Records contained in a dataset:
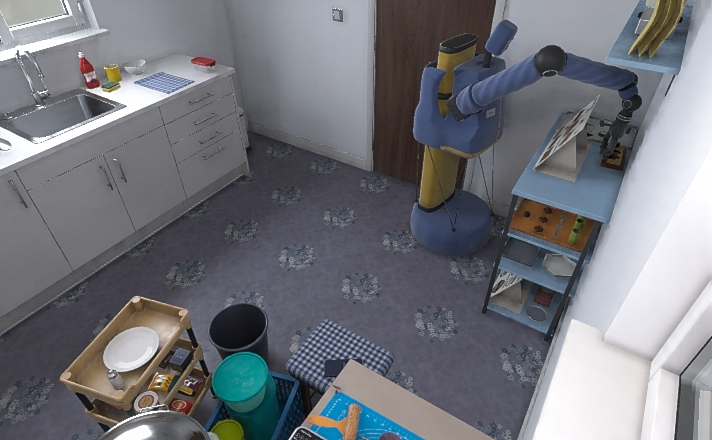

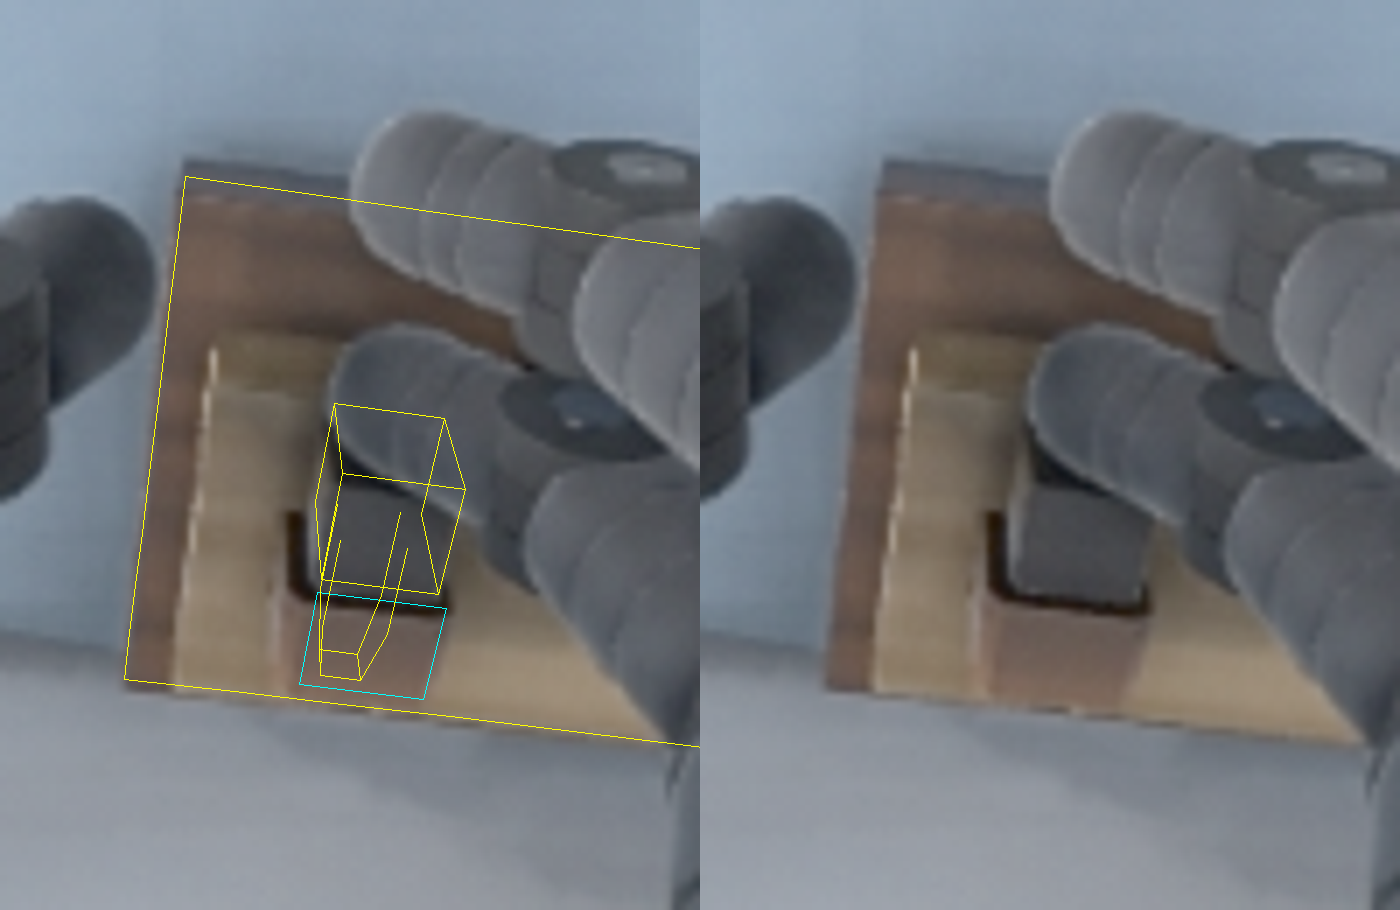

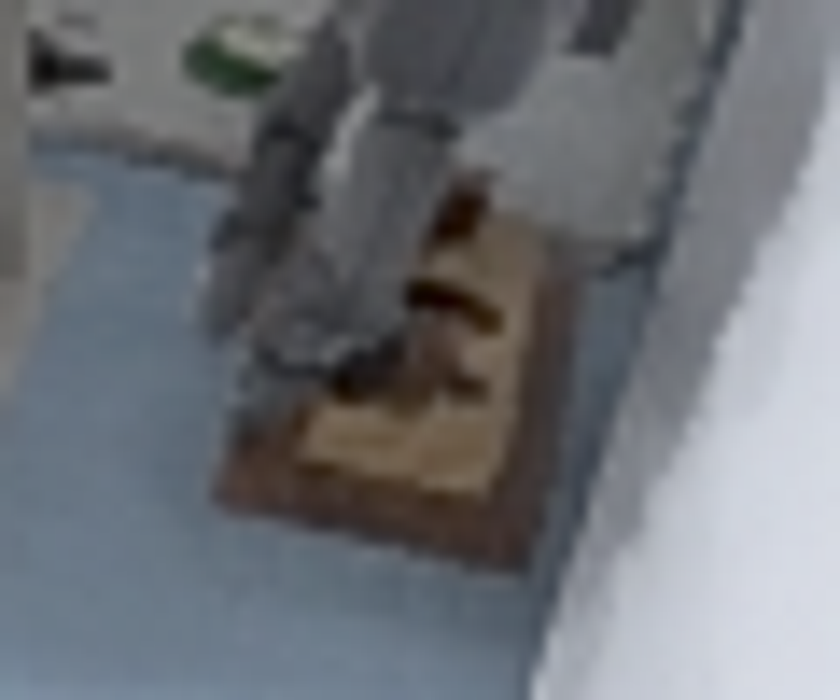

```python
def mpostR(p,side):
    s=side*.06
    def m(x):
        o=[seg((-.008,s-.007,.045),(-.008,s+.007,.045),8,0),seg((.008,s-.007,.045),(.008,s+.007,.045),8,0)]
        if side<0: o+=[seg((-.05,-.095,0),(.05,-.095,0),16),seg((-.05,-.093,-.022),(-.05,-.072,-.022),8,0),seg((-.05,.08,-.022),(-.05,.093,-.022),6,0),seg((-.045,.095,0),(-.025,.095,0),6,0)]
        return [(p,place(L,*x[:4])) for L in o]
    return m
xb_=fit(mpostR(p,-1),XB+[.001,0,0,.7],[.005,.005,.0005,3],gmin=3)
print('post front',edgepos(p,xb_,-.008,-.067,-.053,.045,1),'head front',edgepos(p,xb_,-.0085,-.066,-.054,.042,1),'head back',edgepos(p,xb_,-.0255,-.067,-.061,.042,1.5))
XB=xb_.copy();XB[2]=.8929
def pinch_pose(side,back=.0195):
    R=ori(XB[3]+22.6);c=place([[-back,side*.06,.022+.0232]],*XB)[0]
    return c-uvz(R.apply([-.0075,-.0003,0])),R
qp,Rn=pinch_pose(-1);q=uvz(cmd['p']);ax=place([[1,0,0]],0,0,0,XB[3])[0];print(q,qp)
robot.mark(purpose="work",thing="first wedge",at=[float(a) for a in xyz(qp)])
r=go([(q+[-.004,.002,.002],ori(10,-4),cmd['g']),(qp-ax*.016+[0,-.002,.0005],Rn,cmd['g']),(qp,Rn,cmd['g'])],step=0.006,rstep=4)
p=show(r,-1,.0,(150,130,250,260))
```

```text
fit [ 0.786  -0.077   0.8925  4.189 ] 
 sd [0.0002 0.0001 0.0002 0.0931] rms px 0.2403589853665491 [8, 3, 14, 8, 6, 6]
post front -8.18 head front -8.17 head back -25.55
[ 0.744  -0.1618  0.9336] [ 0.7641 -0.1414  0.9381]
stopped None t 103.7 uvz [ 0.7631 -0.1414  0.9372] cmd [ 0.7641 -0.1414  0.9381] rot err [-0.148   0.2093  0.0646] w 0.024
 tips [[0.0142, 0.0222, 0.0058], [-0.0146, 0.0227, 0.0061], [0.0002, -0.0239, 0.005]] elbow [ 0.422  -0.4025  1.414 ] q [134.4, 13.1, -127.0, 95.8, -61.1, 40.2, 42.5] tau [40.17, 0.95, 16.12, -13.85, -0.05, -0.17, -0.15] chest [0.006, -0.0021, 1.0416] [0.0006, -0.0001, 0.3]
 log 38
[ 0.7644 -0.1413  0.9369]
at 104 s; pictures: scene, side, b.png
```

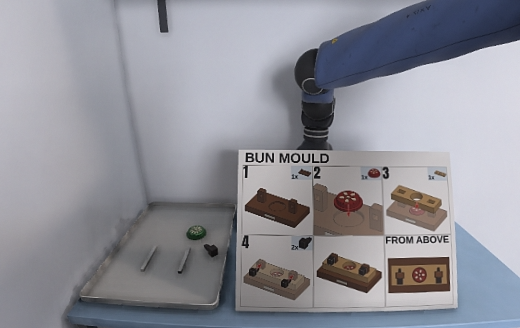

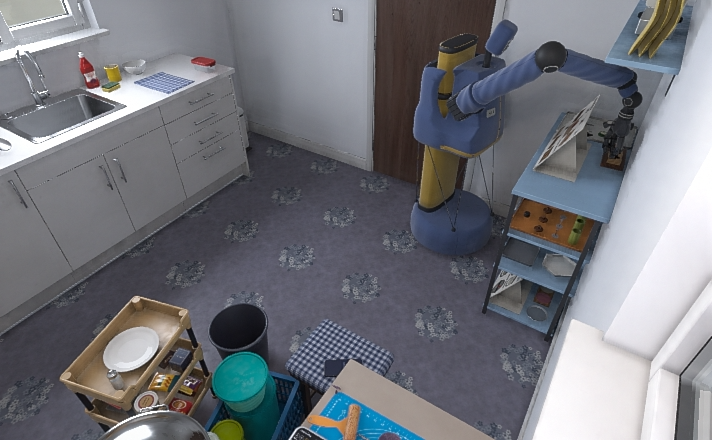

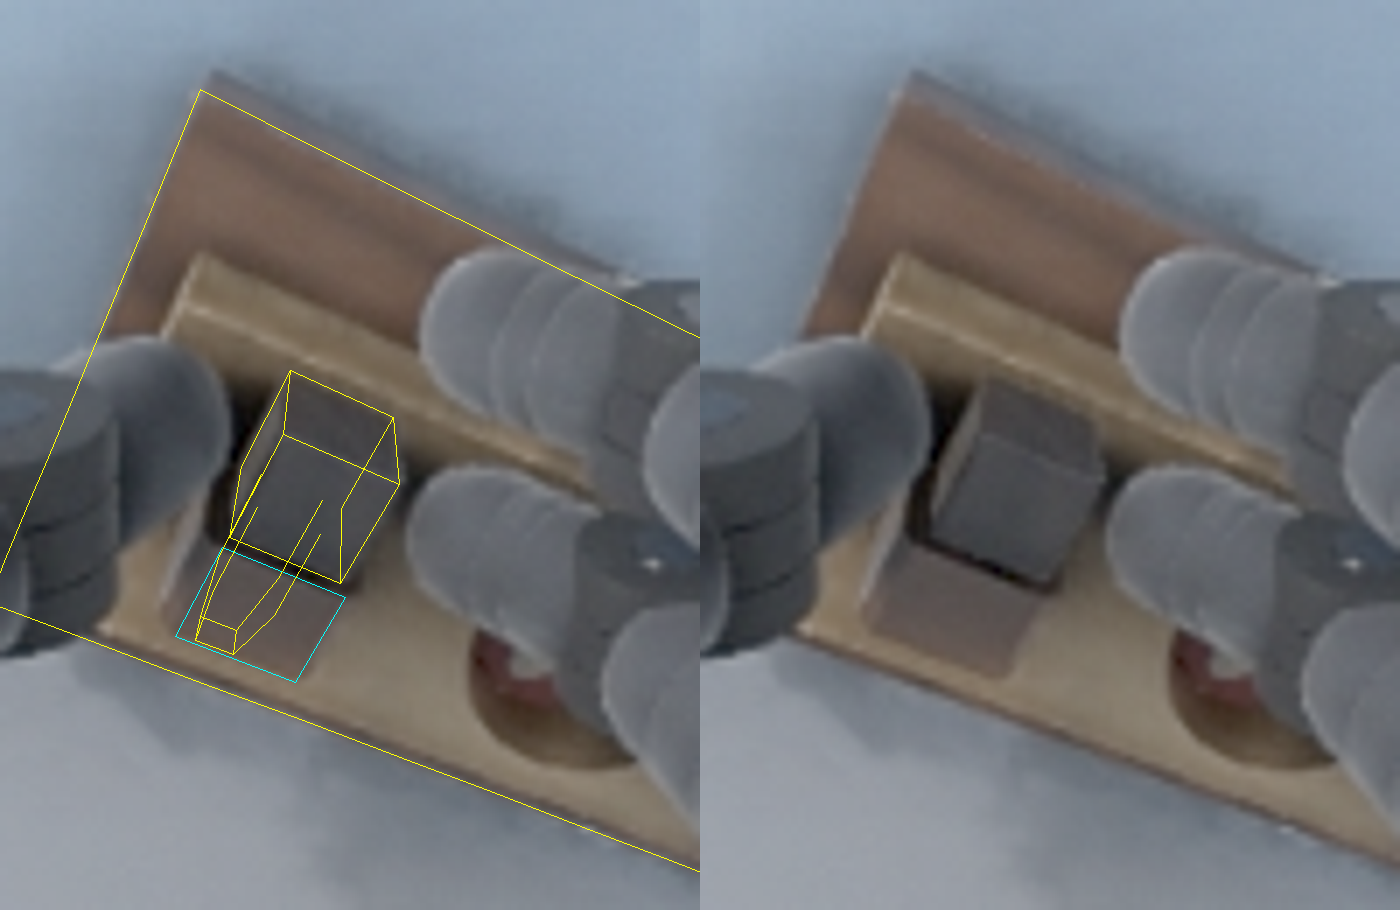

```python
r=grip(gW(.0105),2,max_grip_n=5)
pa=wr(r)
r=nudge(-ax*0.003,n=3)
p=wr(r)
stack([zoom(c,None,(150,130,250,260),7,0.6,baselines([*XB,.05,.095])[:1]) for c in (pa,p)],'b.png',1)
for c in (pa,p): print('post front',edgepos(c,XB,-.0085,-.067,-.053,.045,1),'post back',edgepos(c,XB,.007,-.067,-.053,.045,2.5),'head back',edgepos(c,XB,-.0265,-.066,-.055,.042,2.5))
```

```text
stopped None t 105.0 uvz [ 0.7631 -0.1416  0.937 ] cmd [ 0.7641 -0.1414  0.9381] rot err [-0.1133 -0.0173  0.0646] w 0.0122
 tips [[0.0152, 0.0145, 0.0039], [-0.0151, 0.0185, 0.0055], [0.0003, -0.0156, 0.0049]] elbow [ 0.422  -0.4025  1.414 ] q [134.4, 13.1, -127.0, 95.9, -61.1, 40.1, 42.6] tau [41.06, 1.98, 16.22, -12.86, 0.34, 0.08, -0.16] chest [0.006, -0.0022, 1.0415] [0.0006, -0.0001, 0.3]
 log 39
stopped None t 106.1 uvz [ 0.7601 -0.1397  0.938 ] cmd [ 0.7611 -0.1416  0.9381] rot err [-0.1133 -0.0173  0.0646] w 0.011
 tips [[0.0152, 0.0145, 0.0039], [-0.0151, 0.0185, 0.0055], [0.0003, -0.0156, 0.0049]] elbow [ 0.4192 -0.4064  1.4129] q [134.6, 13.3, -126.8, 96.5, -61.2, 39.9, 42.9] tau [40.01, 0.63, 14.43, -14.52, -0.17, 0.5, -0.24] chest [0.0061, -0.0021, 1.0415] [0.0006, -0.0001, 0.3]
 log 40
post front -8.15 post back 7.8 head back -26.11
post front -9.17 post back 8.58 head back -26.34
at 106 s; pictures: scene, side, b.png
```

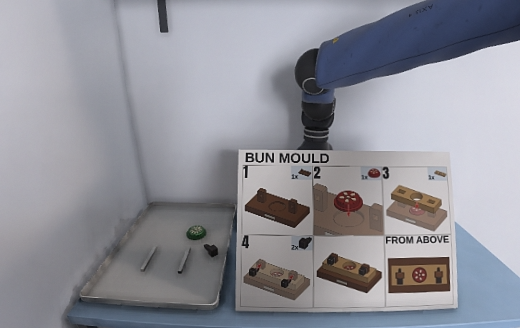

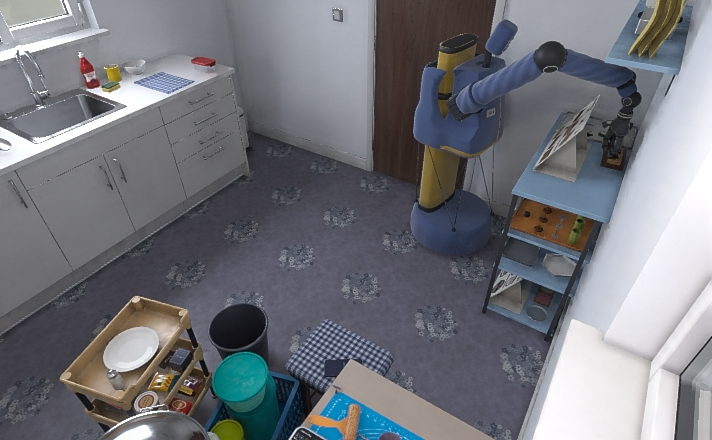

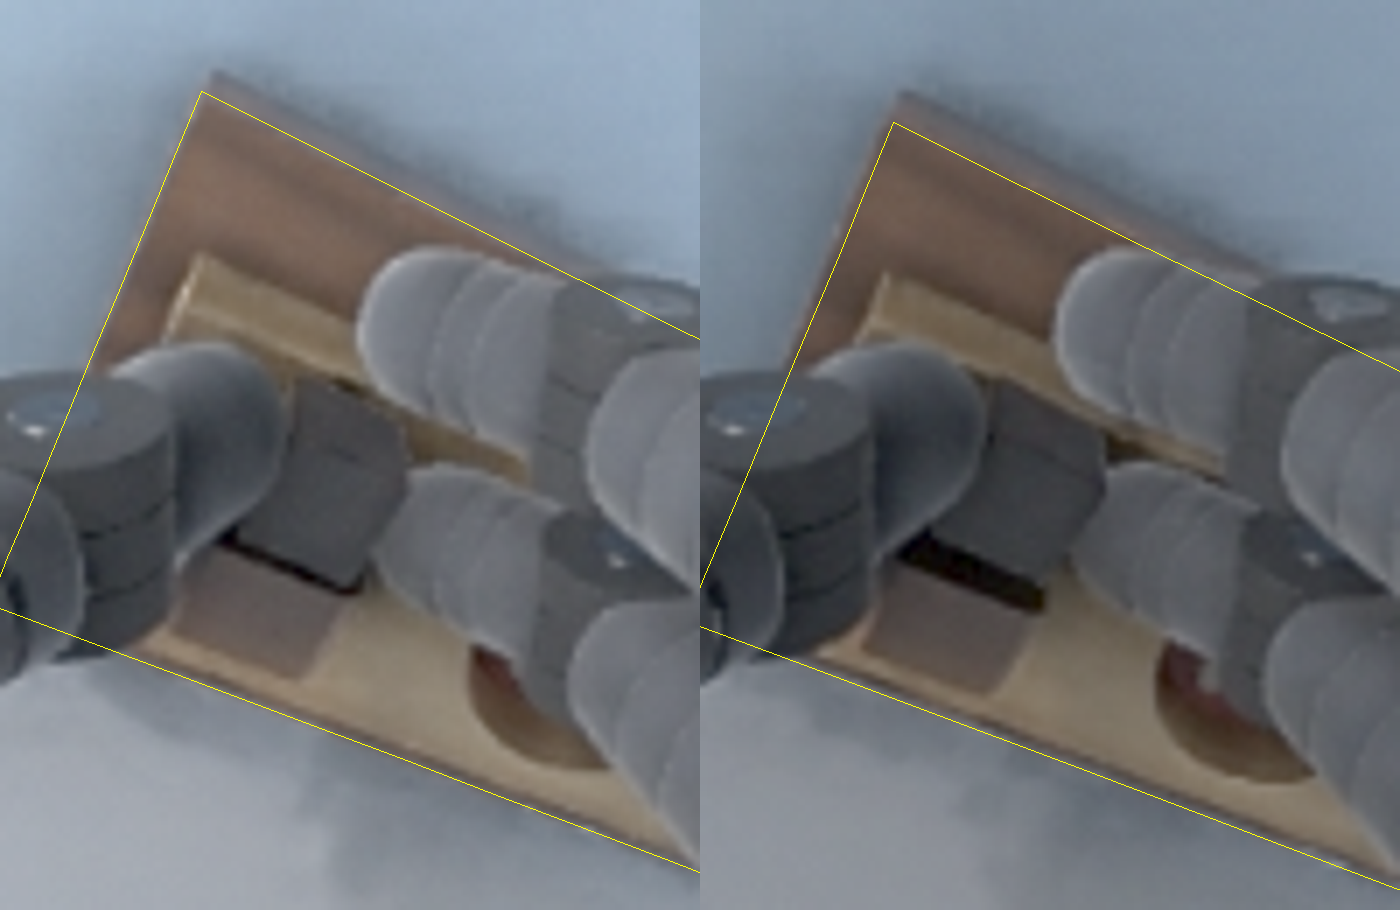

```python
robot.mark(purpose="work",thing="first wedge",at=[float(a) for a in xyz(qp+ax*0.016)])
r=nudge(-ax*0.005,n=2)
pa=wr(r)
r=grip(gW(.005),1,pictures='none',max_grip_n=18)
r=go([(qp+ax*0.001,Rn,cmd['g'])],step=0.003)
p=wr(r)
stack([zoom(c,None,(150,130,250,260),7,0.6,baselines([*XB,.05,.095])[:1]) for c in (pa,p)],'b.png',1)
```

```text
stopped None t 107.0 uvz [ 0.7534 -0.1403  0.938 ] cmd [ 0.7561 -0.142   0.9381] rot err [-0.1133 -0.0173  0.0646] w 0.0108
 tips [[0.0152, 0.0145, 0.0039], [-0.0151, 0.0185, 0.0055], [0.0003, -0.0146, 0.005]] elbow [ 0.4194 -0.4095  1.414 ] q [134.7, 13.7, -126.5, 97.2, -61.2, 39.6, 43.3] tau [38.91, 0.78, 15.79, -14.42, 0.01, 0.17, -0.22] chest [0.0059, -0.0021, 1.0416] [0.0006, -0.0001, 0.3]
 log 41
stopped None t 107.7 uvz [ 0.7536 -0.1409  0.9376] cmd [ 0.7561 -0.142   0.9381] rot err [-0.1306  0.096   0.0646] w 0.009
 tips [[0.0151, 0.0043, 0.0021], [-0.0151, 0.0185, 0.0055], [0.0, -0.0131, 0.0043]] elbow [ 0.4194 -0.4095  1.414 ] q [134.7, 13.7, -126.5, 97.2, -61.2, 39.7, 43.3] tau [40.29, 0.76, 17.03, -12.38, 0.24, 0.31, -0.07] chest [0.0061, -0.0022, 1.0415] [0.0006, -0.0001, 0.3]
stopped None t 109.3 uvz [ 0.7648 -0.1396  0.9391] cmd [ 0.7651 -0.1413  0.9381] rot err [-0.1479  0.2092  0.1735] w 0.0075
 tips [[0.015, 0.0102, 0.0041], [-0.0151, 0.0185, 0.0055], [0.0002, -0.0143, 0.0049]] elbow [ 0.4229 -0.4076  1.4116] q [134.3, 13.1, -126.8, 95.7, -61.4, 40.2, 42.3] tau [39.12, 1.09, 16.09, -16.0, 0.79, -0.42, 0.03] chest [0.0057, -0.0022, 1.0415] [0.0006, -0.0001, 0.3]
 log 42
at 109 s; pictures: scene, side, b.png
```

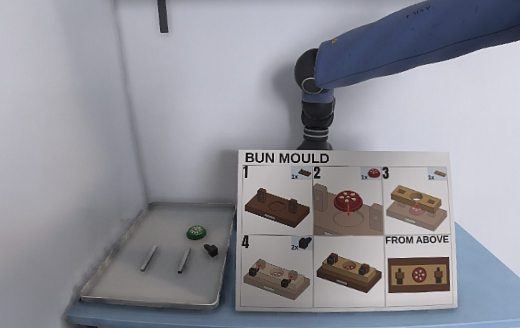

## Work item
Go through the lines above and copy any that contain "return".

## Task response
        return [(p,place(L,*x[:4])) for L in o]
    return m
    return c-uvz(R.apply([-.0075,-.0003,0])),R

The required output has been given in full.